At least four senators filed bill pushing to bring back death penalty: Sens. Ronald Dela Rosa, Christopher Go, Manny Pacquiao and Panfilo Lacson. Dela Rosa, Go and Pacquiao are close allies of President Rodrigo Duterte.

Those who expressed support for the proposal included Sens. Sherwin Gatchalian, Cynthia Villar, Imee Marcos, Aquilino Pimentel III, Juan Edgardo Angara, Pia Cayetano, Bong Revilla, Francis Tolentino and Lito Lapid.

“It will be a tough fight considering that it is an administration-backed legislation and a number of senators have openly endorsed its passage. Let alone our diminished number in the Senate,” Drilon said.

The landslide victory of Duterte’s allies in the May midterm polls is seen to open path for the chief executive to make good of his most contentious plans, which include reviving the death penalty and rewriting the Constitution.

Aside from Drilon, other members of the minority such as Sens. Francis Pangilinan, Risa Hontiveros and Leila de Lima, also expressed opposition to the bill.

“Notwithstanding these difficulties we will do our best to prevent it. We will never allow the 18th Congress to give license to authorities to kill the poor,” the opposition lawmaker said.

‘Not effective’

Drilon stressed that the poor will become victims of what he called “cruel and inhumane” punishment.

“It has been proven time and time again that capital punishment is not an effective deterrent to crimes. Only the poor will be made victims of this measure,” he said.

The opposition lawmaker added: “No justice will be served if it involves taking a life.

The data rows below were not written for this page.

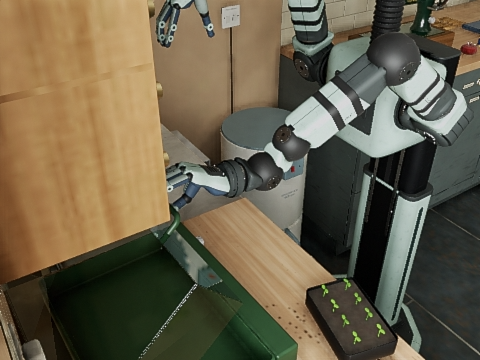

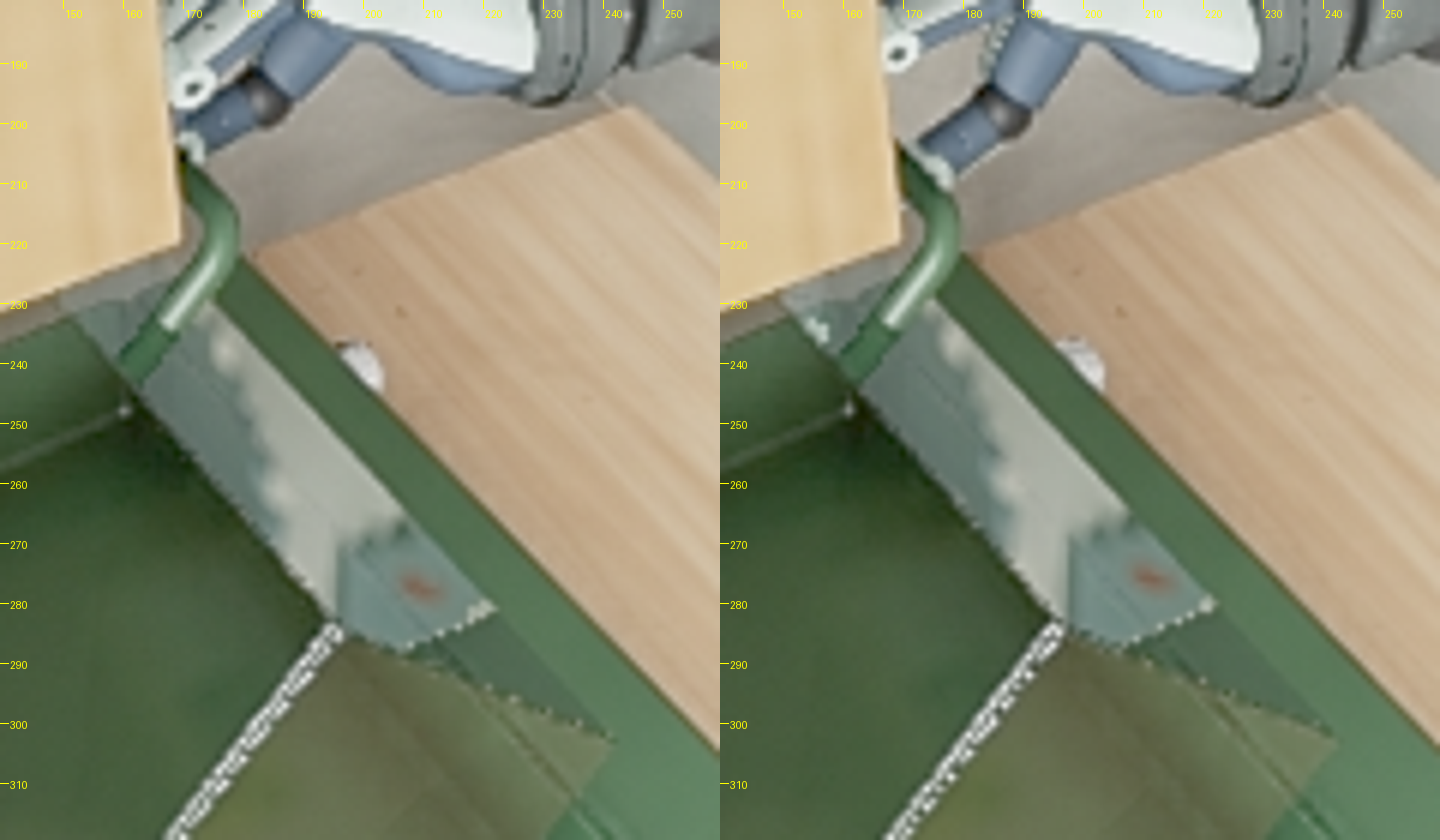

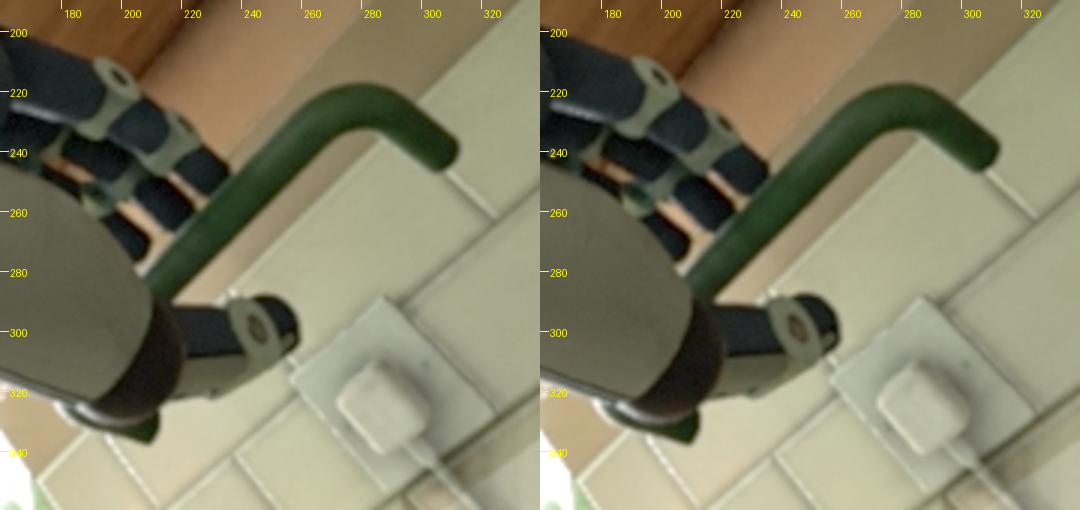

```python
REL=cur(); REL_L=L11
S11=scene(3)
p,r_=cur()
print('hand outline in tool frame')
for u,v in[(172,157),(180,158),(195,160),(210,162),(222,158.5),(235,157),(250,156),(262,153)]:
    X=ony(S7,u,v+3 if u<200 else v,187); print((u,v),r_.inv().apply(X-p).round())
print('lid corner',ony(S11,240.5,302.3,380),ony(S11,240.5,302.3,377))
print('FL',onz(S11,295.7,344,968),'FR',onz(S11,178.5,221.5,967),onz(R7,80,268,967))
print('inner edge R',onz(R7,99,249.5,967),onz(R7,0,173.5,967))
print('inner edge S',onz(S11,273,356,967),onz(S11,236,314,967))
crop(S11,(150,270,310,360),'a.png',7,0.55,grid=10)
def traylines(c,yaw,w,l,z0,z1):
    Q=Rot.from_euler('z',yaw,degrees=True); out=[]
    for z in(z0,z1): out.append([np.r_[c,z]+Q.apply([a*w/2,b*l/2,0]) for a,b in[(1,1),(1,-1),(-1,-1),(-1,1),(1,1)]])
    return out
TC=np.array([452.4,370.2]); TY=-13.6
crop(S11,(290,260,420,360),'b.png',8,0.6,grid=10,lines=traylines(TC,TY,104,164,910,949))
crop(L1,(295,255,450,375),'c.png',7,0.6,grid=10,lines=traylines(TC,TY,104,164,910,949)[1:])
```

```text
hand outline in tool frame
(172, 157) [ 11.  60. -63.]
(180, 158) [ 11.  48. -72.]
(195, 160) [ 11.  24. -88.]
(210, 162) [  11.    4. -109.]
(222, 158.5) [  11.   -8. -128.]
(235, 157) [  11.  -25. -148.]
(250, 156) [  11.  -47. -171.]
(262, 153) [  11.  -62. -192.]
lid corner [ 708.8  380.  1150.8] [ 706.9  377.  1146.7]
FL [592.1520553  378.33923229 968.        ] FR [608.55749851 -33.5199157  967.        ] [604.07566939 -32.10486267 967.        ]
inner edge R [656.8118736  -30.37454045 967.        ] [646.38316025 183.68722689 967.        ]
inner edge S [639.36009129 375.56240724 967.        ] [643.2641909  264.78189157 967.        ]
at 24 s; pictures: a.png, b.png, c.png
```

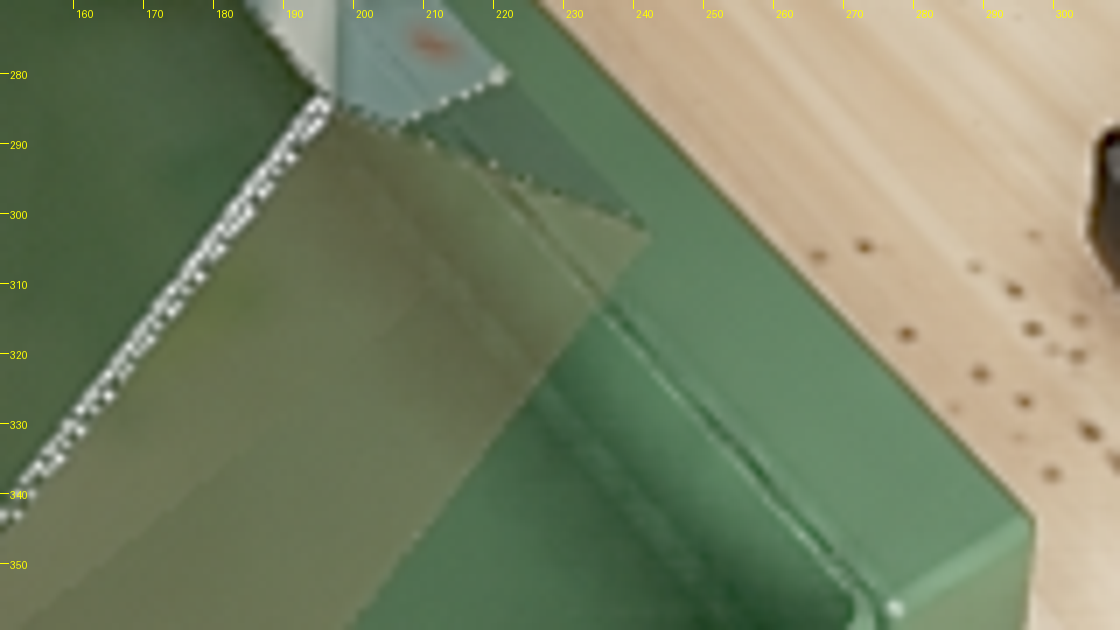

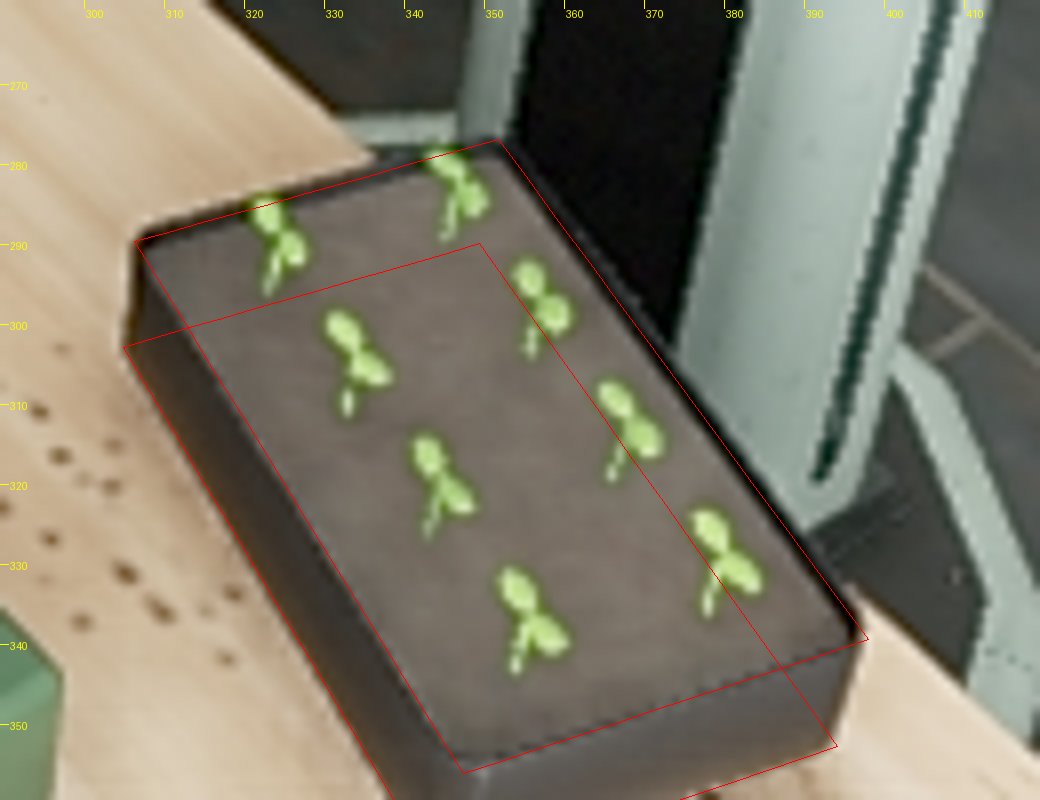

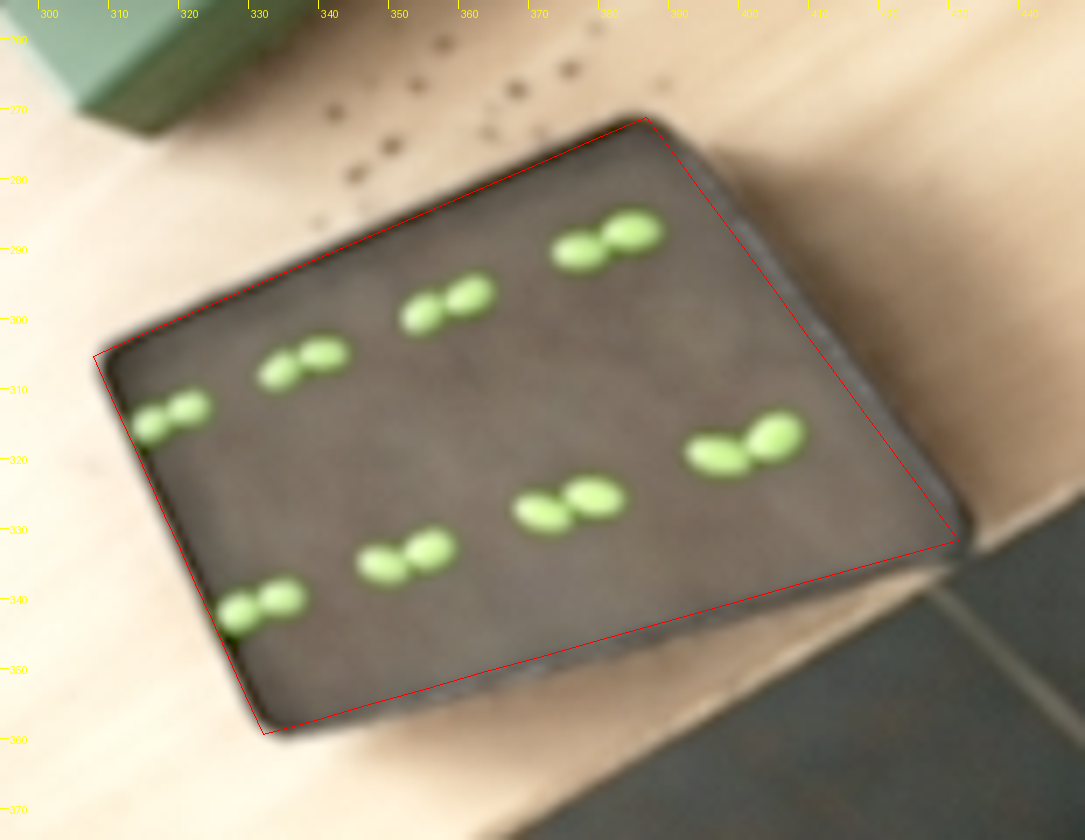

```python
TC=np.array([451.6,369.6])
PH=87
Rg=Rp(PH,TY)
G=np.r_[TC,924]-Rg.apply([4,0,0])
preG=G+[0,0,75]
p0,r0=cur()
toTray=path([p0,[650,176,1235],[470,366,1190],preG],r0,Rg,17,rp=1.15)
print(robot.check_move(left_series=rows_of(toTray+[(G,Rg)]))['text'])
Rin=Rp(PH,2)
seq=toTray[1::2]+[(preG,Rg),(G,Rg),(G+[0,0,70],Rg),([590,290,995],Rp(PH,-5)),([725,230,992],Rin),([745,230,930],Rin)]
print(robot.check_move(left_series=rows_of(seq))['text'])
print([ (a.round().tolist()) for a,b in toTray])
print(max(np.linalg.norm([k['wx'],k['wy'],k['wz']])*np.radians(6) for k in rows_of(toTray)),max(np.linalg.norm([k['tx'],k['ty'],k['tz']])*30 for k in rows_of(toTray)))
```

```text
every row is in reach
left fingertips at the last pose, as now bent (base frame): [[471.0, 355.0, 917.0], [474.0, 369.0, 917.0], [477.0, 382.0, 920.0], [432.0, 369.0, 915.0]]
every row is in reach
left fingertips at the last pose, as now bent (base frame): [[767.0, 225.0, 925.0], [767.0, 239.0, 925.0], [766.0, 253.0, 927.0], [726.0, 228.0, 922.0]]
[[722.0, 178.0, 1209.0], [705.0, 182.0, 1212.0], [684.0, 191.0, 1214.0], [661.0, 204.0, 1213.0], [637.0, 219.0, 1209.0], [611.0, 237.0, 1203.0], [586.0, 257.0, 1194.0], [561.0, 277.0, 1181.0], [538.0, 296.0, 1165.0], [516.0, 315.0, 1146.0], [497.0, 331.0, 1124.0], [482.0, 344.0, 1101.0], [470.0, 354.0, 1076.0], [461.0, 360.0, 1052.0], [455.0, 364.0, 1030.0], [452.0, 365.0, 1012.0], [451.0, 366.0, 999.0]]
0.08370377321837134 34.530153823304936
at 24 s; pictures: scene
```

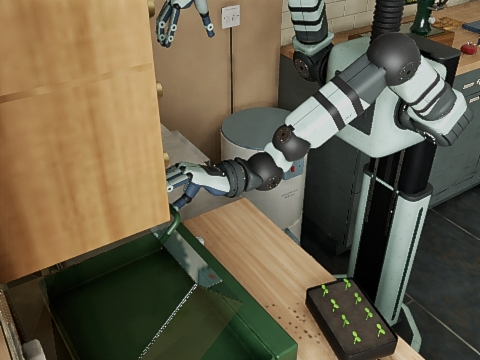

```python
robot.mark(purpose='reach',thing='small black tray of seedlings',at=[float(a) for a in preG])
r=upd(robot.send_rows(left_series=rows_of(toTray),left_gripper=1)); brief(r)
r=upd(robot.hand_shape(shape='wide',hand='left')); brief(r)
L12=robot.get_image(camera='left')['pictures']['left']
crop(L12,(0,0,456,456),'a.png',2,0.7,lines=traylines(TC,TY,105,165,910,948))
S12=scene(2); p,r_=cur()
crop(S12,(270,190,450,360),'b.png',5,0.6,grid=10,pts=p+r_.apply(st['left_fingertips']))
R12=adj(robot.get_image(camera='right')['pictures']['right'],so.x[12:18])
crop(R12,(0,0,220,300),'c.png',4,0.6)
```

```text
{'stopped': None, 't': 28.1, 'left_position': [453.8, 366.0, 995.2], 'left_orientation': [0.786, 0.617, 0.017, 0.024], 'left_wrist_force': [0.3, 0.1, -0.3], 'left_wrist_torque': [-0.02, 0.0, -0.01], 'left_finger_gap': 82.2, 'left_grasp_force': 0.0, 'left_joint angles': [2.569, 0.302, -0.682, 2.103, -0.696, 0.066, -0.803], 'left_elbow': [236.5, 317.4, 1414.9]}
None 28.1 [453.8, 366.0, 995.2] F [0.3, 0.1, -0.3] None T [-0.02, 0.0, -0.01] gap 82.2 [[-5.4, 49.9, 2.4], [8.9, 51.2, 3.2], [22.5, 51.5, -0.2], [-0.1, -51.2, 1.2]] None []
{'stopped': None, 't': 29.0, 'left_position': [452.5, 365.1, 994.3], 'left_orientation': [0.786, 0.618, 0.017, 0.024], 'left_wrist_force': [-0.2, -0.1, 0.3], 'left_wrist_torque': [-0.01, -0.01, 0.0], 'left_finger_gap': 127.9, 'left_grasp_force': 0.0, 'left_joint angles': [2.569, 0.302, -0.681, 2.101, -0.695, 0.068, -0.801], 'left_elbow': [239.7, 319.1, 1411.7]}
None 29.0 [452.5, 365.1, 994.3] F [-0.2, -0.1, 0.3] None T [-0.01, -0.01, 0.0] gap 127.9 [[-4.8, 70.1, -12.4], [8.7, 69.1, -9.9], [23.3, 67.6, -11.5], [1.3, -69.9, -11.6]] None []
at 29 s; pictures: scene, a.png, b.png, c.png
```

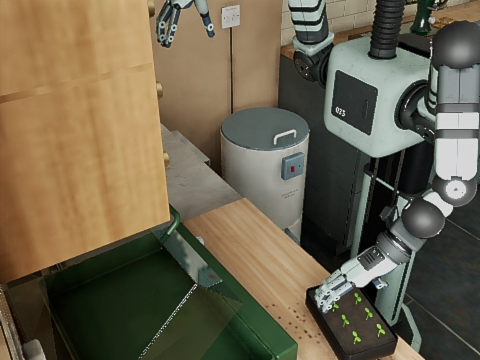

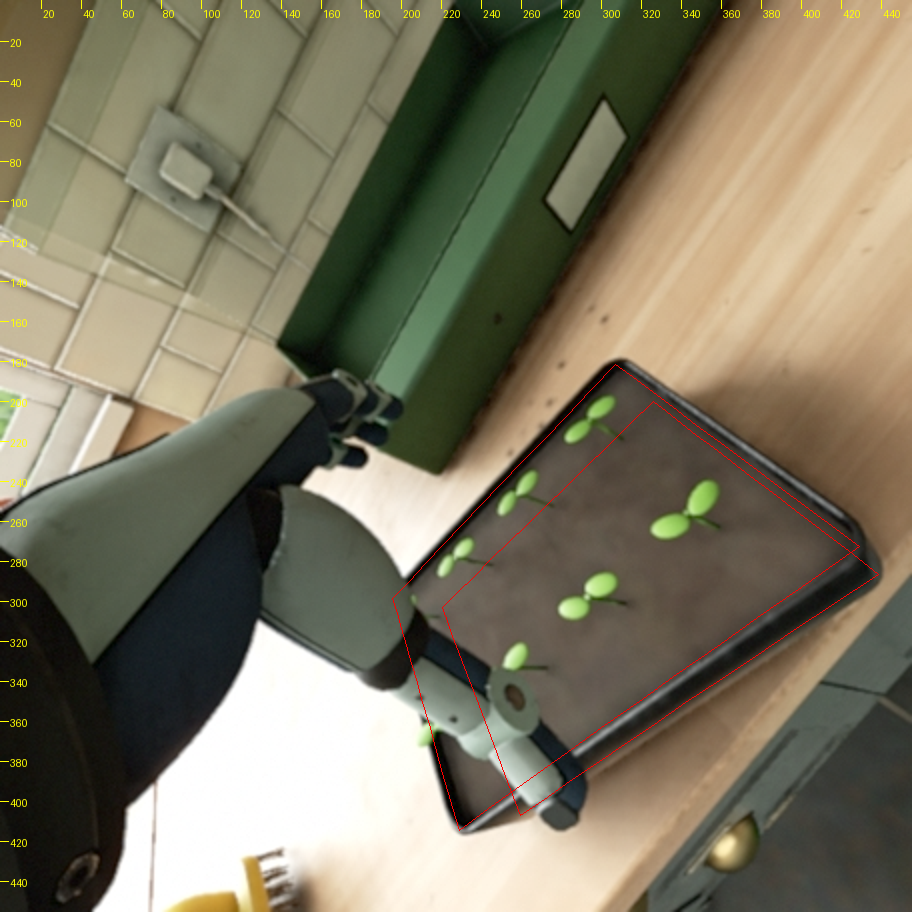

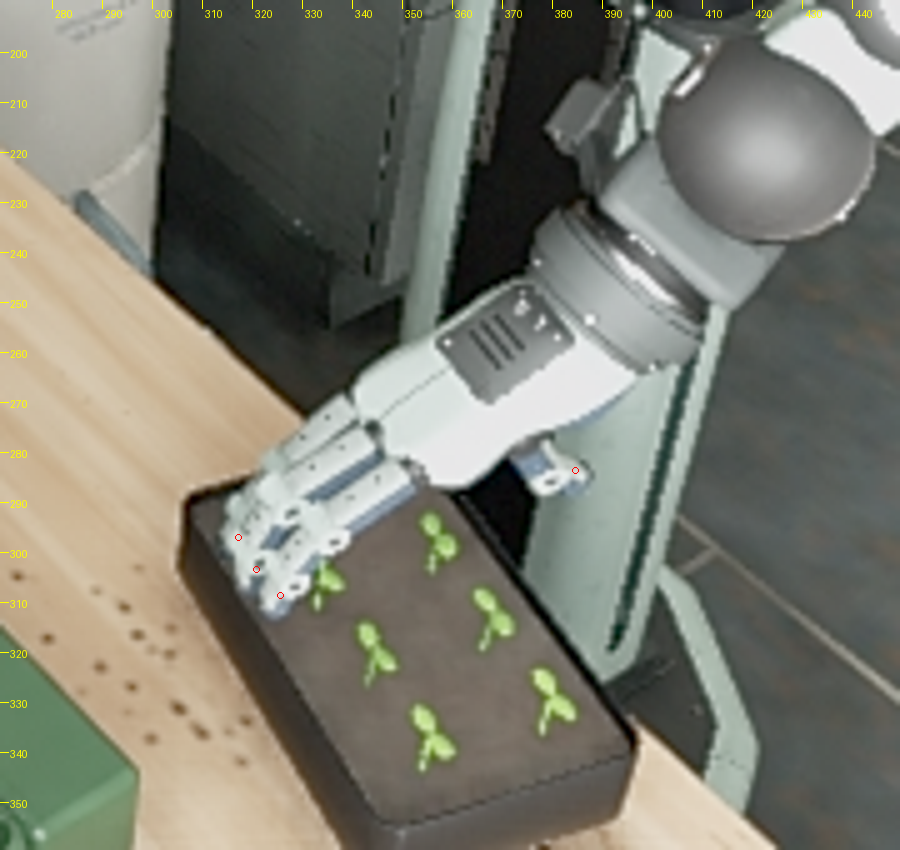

Let’s be more rational, humane, independent and conscientious in handling this very sensitive issue.”

He also noted that the Philippines signed and ratified the Second Optional Protocol to the International Covenant on Civil and Political Rights, which mandates the abolition of capital punishment.

“Unless this issue is resolved, we cannot have a complete debate, because we will be back to the same question: Can the Philippines reimpose death penalty without any regard to our treaty obligation?” Drilon said.